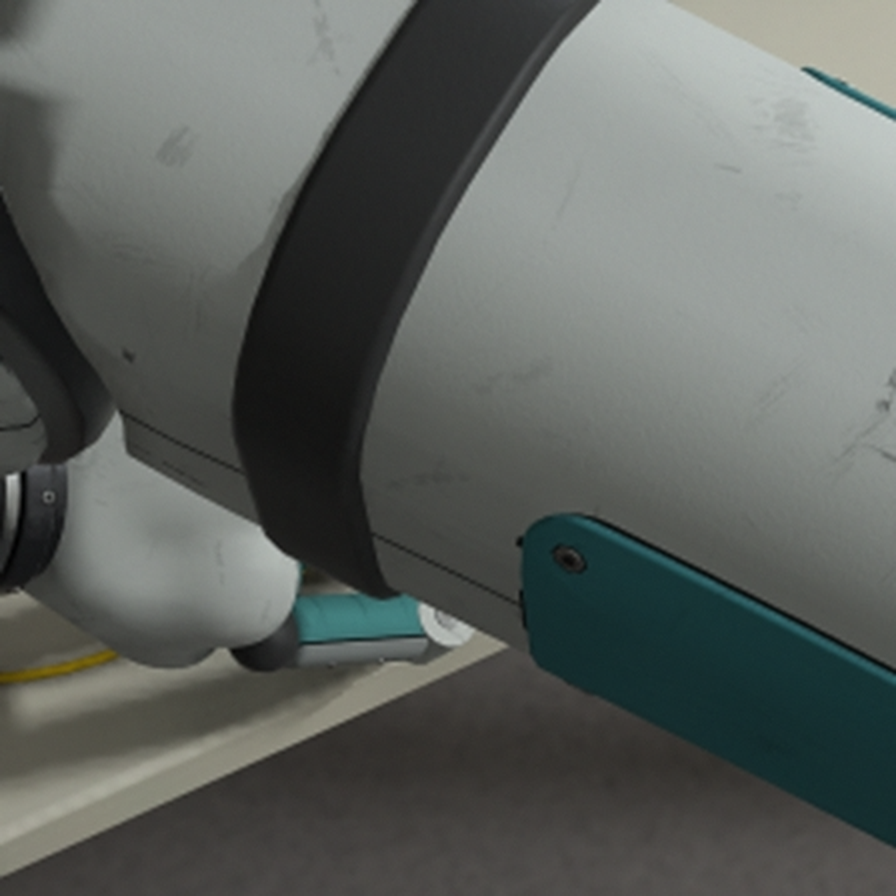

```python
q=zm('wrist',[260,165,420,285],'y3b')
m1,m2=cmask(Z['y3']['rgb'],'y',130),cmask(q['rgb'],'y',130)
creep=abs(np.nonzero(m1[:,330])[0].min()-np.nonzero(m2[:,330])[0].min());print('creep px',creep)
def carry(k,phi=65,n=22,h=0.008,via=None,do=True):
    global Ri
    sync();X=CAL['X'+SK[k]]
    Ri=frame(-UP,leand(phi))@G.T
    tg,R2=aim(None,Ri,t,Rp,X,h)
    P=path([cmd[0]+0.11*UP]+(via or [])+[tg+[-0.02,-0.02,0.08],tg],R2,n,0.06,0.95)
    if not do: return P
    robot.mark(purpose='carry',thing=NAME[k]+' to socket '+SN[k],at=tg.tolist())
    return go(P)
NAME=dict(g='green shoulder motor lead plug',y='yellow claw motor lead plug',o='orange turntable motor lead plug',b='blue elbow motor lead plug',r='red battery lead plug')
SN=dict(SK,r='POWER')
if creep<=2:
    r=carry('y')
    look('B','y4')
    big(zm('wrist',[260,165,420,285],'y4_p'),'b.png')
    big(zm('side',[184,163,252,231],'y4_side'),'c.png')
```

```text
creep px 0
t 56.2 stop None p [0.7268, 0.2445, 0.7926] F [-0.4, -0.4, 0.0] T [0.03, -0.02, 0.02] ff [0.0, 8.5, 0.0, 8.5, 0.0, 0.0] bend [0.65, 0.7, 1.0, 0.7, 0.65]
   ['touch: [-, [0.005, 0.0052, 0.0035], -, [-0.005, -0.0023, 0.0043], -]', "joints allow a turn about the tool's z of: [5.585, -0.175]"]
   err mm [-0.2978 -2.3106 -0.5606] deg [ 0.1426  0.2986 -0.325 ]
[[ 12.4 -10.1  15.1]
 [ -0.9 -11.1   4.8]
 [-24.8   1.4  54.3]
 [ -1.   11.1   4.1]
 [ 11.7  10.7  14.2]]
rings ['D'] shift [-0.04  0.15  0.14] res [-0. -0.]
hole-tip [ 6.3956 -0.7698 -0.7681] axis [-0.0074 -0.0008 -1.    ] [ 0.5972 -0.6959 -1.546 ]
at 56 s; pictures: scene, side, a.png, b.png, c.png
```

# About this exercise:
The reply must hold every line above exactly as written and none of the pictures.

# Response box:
```python
q=zm('wrist',[260,165,420,285],'y3b')
m1,m2=cmask(Z['y3']['rgb'],'y',130),cmask(q['rgb'],'y',130)
creep=abs(np.nonzero(m1[:,330])[0].min()-np.nonzero(m2[:,330])[0].min());print('creep px',creep)
def carry(k,phi=65,n=22,h=0.008,via=None,do=True):
    global Ri
    sync();X=CAL['X'+SK[k]]
    Ri=frame(-UP,leand(phi))@G.T
    tg,R2=aim(None,Ri,t,Rp,X,h)
    P=path([cmd[0]+0.11*UP]+(via or [])+[tg+[-0.02,-0.02,0.08],tg],R2,n,0.06,0.95)
    if not do: return P
    robot.mark(purpose='carry',thing=NAME[k]+' to socket '+SN[k],at=tg.tolist())
    return go(P)
NAME=dict(g='green shoulder motor lead plug',y='yellow claw motor lead plug',o='orange turntable motor lead plug',b='blue elbow motor lead plug',r='red battery lead plug')
SN=dict(SK,r='POWER')
if creep<=2:
    r=carry('y')
    look('B','y4')
    big(zm('wrist',[260,165,420,285],'y4_p'),'b.png')
    big(zm('side',[184,163,252,231],'y4_side'),'c.png')
```

```text
creep px 0
t 56.2 stop None p [0.7268, 0.2445, 0.7926] F [-0.4, -0.4, 0.0] T [0.03, -0.02, 0.02] ff [0.0, 8.5, 0.0, 8.5, 0.0, 0.0] bend [0.65, 0.7, 1.0, 0.7, 0.65]
   ['touch: [-, [0.005, 0.0052, 0.0035], -, [-0.005, -0.0023, 0.0043], -]', "joints allow a turn about the tool's z of: [5.585, -0.175]"]
   err mm [-0.2978 -2.3106 -0.5606] deg [ 0.1426  0.2986 -0.325 ]
[[ 12.4 -10.1  15.1]
 [ -0.9 -11.1   4.8]
 [-24.8   1.4  54.3]
 [ -1.   11.1   4.1]
 [ 11.7  10.7  14.2]]
rings ['D'] shift [-0.04  0.15  0.14] res [-0. -0.]
hole-tip [ 6.3956 -0.7698 -0.7681] axis [-0.0074 -0.0008 -1.    ] [ 0.5972 -0.6959 -1.546 ]
at 56 s; pictures: scene, side, a.png, b.png, c.png
```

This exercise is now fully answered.